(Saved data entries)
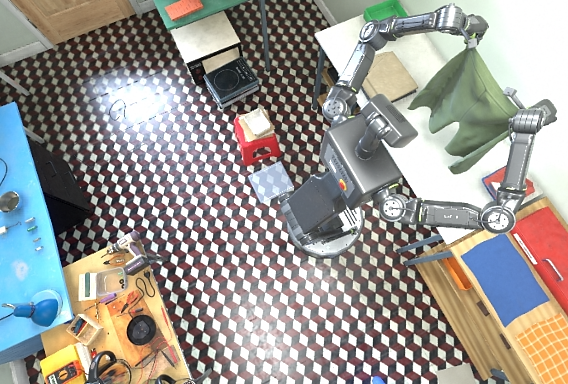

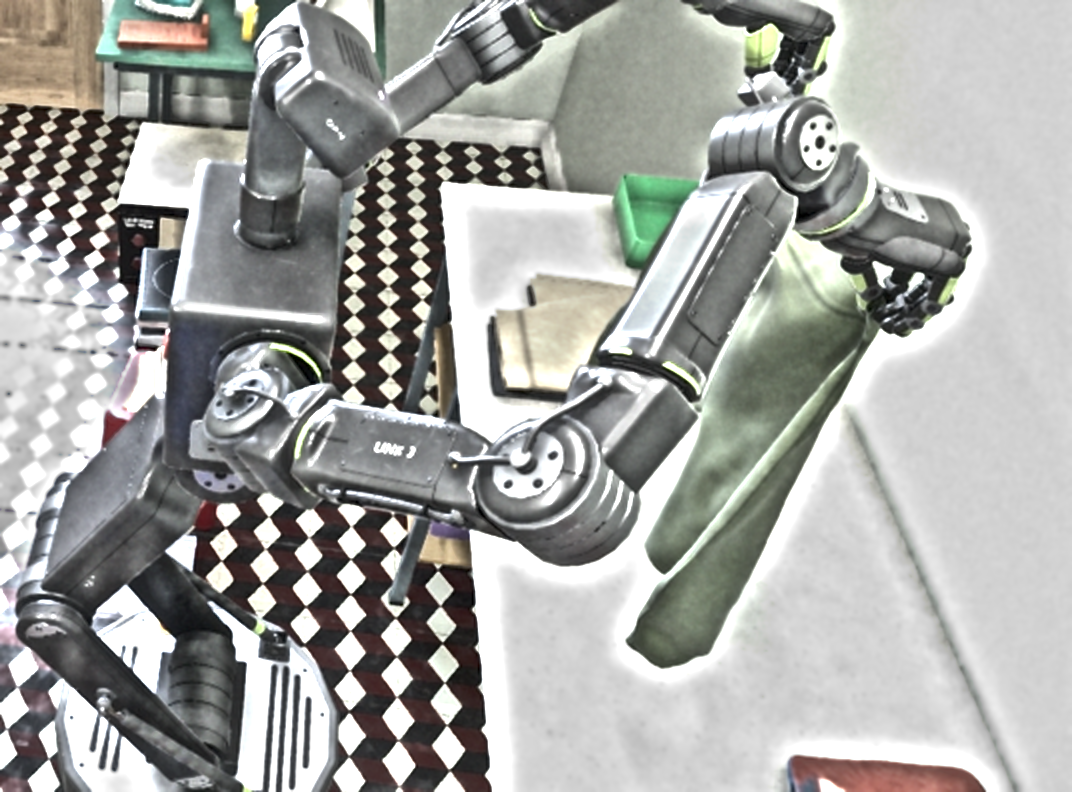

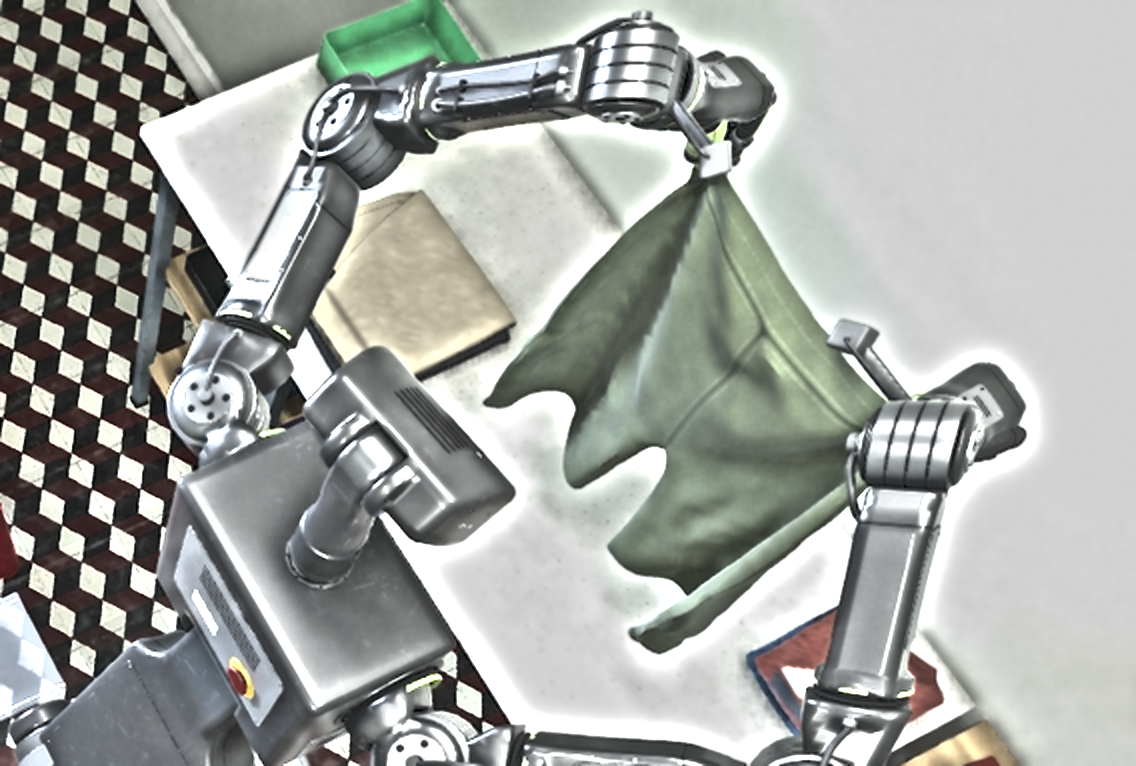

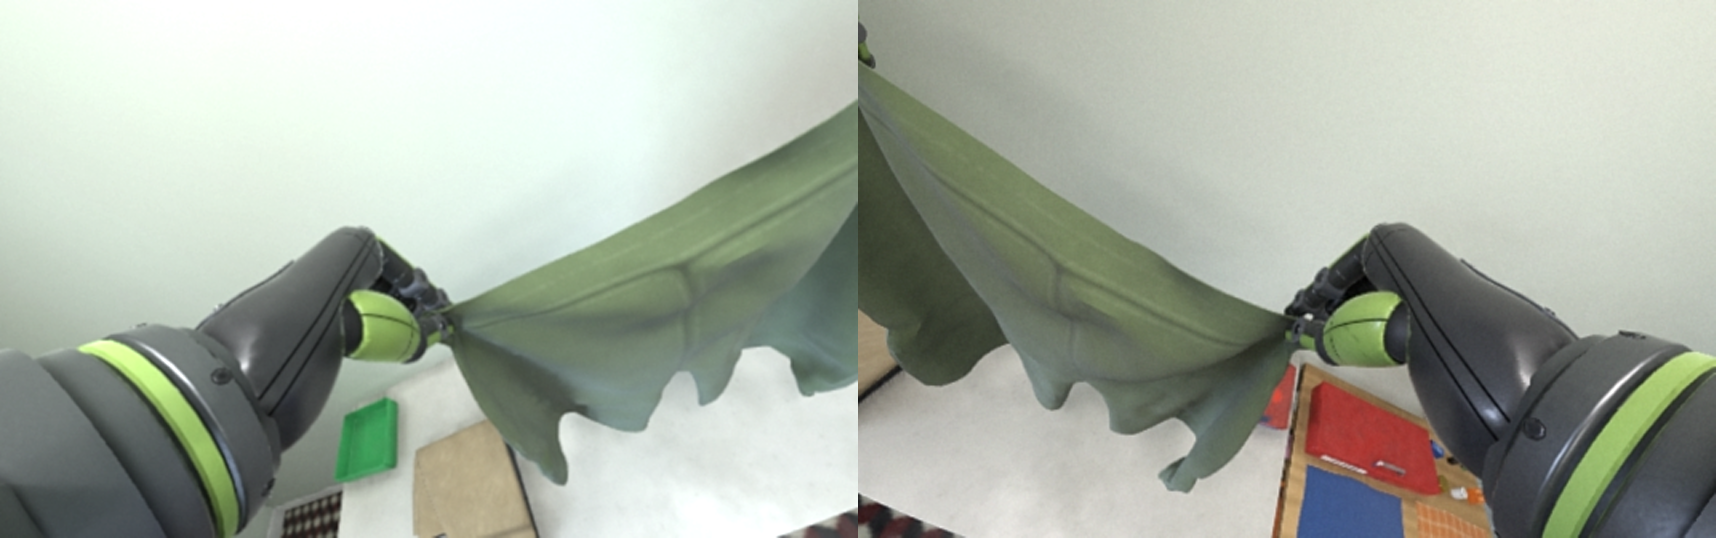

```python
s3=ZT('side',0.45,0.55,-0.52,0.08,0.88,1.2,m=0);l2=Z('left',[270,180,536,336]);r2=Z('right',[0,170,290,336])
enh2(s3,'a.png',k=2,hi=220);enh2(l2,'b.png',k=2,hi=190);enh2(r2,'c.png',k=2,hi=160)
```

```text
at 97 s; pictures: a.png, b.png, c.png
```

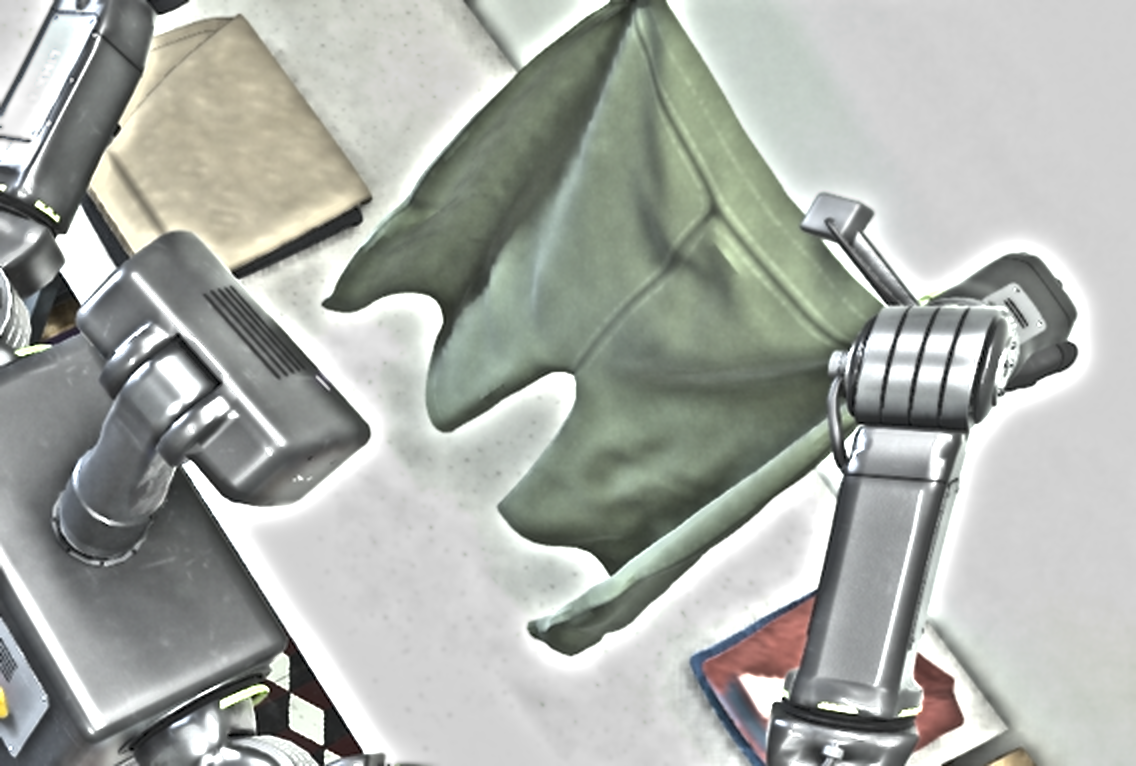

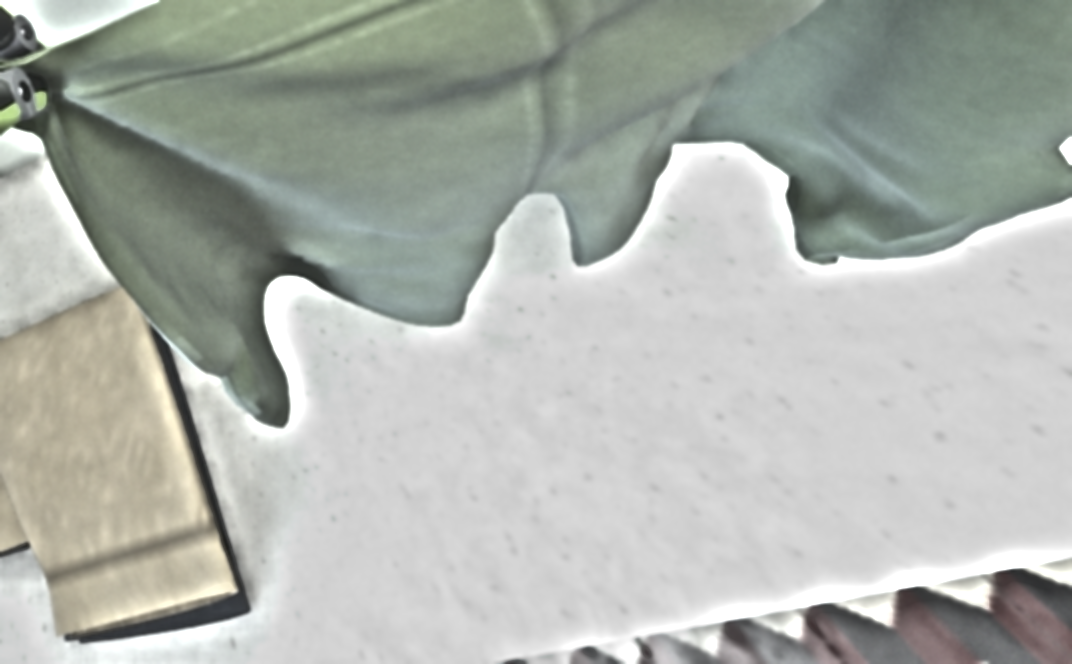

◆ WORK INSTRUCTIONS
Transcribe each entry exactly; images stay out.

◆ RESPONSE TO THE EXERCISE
```python
s3=ZT('side',0.45,0.55,-0.52,0.08,0.88,1.2,m=0);l2=Z('left',[270,180,536,336]);r2=Z('right',[0,170,290,336])
enh2(s3,'a.png',k=2,hi=220);enh2(l2,'b.png',k=2,hi=190);enh2(r2,'c.png',k=2,hi=160)
```

```text
at 97 s; pictures: a.png, b.png, c.png
```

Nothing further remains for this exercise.